Moulins Jacquot / A la demande d’un client, la SAS Moulin Jacquot a rejoint depuis trois ans la filière blé CRC label rouge. Cette année, 2 675 tonnes de ce blé certifié ont été produites, avec une plus-value de 13,60 euros/T en moyenne.
Le sept août dernier à Corre, une vingtaine de cultivateurs haut-saônois se sont réunis à l’invitation de Moulin Jacquot, organisme stockeur, pour dresser le bilan de la campagne de production de blé CRC (Culture Raisonnée Contrôlée), et aborder les prochaines évolutions du cahier des charges, ainsi que les perspectives de croissance de cette filière. « C’est la troisième récolte cette année, a détaillé Angélique Maire, la directrice opérationnelle et commerciale : après deux campagnes de probation, nous avons intégré le club CRC à part entière. Cette campagne s’est globalement bien passée au niveau de la météo, avec de bonnes conditions de récolte. On a de bons PS 81,2 en moyenne, une bonne note de panification, on ne devrait pas avoir de souci avec les niveaux de mycotoxines – nous n’avons pas encore les résultats des analyses libératoires pour les DON et les autres contaminants… le seul bémol, c’est le taux de protéine, inférieur de 1 point à la norme de 11,5 %. C’est le cas pour tous les blés français cette année, ce qui fait que nous n’avons pas été déclassés à cause de ce critère. »

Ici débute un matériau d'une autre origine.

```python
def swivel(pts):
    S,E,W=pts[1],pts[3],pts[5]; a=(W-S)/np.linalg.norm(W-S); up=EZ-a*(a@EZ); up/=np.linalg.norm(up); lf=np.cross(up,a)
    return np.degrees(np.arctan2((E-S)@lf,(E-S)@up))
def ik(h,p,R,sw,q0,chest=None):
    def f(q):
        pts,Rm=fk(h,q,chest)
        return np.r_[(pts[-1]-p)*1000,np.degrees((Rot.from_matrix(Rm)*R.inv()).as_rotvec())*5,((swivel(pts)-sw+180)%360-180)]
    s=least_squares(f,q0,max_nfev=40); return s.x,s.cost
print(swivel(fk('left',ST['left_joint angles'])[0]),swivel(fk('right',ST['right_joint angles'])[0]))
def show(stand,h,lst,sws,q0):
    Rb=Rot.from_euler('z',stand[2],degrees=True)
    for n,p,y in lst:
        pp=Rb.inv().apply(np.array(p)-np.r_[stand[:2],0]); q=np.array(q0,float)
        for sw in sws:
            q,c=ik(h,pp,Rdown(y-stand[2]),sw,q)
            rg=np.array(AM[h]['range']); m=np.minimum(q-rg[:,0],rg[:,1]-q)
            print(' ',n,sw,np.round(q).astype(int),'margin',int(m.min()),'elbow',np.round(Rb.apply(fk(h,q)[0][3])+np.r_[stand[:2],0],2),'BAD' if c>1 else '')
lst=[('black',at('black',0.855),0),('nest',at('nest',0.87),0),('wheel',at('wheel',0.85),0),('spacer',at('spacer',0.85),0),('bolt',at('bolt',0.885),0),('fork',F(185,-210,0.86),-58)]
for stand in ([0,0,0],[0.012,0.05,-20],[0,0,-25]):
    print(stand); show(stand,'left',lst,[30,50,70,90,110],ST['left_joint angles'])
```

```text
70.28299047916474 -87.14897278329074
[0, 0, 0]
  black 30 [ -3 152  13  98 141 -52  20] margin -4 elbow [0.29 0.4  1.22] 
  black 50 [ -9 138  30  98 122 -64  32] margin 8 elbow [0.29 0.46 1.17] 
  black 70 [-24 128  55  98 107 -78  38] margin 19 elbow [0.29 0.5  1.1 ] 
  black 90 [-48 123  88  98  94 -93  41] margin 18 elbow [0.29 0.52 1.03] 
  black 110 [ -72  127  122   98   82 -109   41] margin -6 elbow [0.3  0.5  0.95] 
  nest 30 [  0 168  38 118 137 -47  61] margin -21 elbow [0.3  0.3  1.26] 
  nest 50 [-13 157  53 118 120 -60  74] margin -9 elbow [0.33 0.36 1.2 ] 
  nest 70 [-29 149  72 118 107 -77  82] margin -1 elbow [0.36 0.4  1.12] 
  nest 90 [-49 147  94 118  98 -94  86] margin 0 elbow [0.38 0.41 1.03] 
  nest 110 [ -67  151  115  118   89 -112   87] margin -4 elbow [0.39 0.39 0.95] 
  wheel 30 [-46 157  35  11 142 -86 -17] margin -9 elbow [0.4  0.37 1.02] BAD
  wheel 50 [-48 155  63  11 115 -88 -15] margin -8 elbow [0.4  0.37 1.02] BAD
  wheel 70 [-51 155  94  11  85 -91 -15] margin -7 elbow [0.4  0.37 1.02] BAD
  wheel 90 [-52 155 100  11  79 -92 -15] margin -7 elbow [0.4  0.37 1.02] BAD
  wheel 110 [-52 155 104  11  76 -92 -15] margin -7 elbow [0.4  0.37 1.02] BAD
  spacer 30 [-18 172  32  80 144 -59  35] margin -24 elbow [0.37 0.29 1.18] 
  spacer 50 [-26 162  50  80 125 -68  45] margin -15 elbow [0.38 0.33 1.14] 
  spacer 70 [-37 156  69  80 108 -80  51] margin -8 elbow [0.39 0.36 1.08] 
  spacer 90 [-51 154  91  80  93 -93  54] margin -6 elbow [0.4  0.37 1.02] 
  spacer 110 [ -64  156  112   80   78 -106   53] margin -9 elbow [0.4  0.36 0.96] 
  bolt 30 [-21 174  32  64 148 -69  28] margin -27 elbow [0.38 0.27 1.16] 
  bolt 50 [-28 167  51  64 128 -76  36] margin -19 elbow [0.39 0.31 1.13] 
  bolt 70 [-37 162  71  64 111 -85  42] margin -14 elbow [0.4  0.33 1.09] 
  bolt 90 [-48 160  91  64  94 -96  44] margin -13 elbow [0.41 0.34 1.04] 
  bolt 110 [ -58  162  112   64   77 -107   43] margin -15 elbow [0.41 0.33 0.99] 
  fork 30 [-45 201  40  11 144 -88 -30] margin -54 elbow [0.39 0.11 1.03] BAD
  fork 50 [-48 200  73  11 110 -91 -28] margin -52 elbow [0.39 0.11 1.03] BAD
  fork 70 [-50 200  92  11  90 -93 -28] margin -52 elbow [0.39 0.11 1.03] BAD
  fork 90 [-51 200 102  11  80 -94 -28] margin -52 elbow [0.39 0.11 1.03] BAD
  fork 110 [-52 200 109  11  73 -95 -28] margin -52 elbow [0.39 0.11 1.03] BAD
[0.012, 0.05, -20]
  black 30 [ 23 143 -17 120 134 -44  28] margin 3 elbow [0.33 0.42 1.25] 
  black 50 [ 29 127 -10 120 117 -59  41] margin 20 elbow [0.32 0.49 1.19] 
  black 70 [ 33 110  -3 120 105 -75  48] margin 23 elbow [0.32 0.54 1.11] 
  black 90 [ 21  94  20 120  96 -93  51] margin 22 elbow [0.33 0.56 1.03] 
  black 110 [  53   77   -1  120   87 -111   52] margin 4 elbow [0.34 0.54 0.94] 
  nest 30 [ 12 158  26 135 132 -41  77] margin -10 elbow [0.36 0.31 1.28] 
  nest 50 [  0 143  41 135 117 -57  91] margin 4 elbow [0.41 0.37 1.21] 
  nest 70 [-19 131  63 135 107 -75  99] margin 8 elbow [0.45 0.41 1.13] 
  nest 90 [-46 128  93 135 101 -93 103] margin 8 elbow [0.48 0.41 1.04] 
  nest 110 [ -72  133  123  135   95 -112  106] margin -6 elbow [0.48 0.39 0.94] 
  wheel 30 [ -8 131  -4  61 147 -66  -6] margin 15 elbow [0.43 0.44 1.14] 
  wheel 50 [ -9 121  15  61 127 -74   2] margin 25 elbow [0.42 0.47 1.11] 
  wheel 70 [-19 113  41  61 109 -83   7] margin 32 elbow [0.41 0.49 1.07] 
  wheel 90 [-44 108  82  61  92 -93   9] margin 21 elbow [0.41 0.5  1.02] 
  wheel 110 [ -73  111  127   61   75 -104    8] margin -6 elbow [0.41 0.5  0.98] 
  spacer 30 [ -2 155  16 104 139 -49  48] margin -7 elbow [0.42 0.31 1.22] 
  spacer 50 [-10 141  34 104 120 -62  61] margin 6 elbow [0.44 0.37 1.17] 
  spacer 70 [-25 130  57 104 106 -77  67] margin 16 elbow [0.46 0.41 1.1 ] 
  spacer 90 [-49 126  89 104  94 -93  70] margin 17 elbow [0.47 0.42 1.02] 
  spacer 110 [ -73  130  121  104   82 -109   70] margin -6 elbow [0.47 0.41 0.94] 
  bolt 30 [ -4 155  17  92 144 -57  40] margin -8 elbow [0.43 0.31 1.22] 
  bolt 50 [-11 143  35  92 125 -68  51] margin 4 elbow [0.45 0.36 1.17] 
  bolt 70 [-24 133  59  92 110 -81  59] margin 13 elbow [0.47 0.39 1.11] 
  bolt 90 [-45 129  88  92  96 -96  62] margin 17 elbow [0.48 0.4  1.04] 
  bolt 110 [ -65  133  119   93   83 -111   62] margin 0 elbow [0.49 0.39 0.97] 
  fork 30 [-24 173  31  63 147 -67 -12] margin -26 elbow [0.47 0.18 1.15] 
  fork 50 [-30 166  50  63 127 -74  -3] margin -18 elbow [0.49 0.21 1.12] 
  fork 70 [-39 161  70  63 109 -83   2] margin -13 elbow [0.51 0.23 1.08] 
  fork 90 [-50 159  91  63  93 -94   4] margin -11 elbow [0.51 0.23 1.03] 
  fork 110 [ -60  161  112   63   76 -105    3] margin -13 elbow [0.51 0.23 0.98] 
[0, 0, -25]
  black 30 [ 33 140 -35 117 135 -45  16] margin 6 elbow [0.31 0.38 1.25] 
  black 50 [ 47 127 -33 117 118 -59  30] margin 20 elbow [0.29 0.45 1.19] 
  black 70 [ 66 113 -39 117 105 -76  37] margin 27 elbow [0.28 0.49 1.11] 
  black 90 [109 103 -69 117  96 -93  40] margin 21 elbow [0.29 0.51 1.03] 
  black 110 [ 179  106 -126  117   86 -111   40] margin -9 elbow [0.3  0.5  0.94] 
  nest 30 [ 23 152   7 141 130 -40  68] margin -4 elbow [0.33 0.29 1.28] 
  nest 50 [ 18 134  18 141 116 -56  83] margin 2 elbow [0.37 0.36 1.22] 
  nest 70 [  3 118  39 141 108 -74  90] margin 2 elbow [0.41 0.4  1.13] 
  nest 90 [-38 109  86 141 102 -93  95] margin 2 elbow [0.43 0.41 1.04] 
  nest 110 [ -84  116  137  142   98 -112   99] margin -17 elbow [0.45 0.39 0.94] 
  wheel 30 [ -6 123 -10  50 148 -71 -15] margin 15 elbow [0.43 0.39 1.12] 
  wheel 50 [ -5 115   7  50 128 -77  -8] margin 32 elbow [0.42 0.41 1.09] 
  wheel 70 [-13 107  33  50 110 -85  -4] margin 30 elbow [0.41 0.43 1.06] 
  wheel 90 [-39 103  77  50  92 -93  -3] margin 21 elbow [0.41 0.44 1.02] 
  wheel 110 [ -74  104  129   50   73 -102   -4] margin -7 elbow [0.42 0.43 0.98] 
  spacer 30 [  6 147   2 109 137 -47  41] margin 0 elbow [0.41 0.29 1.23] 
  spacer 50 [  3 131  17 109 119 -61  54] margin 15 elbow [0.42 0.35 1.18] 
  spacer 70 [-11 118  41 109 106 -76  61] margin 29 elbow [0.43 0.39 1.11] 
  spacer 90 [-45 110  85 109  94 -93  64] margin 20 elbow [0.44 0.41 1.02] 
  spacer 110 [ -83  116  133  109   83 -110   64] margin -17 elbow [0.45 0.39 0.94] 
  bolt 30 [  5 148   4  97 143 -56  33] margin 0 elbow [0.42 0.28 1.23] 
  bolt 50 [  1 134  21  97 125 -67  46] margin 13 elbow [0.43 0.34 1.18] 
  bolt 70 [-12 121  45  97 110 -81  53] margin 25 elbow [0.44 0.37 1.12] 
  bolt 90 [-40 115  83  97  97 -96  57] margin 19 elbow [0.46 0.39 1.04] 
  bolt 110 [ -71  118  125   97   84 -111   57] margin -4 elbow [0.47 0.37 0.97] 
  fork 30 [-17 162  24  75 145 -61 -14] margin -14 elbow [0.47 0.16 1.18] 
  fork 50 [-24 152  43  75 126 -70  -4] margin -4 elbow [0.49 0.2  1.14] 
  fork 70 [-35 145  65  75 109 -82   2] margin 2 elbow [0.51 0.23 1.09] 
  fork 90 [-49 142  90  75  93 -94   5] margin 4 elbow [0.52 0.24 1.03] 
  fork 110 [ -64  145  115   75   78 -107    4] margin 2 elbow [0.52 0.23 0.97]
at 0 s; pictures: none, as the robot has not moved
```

Demande de céréales locales
La directrice a rappelé que c’est à la demande d’un client que Moulin Jacquot s’est inscrit dans cette filière, différenciée de l’agriculture conventionnelle. « Moulin Dormoy Forisher, à Fougerolles, cherchait des céréales locales répondant à un cahier des charges qui intègre à la fois des critères de qualité technologique et environnementaux. Nous y avons vu une opportunité de différenciation, capable de nous apporter un débouché régulier, mais aussi de répondre à des enjeux sociétaux, car la demande sociale en matière d’environnement est de plus en plus forte. Concrètement, le cahier des charges est plus exigeant que celui de l’agriculture conventionnelle, avec des seuils plus bas pour l’ensemble des contaminants (mycotoxines, mais aussi résidus de produits phytosanitaires et métaux lourds…). En outre, il y a un volet sur la préservation de la biodiversité. » Angélique Maire est revenue sur les exigences particulières de ce signe de qualité. « Les variétés de blé cultivées doivent faire partie de la liste des variétés recommandées pour la meunerie, établie chaque année par l’ANMF, et doivent être cultivées en pur, sur des parcelles supérieures à un hectare. L’épandage des boues d’épuration est interdit, et il faut apporter l’azote en trois passages pour favoriser le taux de protéines. » L’indice de fréquence de traitements est encadré, avec certaines restrictions pour des produits phytosanitaires particuliers. Enfin, l’exigence en matière de mycotoxine est plus drastique que la législation en vigueur pour les céréales destinées à l’alimentation humaine, avec un seuil fixé à moins de 1 000 DON (contre 1 500). Comme l’a fait remarquer un des agriculteurs participant à la réunion, ce critère est un des points les plus difficiles à maîtriser, quand la météorologie de la campagne est défavorable (printemps humide et attaques de fusarioses). « Si les blés derrière un précédent maïs ne sont pas interdits, ça fait partie des facteurs de risque et nous recommandons de bien enfouir les résidus. », expose la directrice. Ainsi, lors de la campagne 2018, seulement 800 tonnes de blé meunier avaient pu être qualifiées pour la filière CRC, sur les 2 000 tonnes potentielles, justement à cause du déclassement pour des teneurs trop élevées en mycotoxines.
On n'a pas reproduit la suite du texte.